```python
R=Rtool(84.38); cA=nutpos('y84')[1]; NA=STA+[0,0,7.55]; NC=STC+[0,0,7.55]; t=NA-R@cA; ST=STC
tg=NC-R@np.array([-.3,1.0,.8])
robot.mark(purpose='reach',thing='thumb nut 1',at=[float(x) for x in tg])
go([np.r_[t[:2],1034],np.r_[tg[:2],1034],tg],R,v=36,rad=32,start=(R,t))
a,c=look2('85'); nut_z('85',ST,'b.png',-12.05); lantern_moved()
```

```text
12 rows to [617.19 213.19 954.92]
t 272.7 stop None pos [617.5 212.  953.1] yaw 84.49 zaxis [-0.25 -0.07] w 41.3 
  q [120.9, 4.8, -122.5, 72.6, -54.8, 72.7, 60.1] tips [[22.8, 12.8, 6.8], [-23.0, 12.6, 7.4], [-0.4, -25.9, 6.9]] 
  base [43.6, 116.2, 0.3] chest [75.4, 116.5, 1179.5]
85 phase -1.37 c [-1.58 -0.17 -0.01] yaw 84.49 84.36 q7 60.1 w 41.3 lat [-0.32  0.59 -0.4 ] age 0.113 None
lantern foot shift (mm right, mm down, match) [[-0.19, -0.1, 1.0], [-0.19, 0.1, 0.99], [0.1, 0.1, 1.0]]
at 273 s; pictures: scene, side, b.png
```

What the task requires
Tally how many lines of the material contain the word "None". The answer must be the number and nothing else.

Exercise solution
2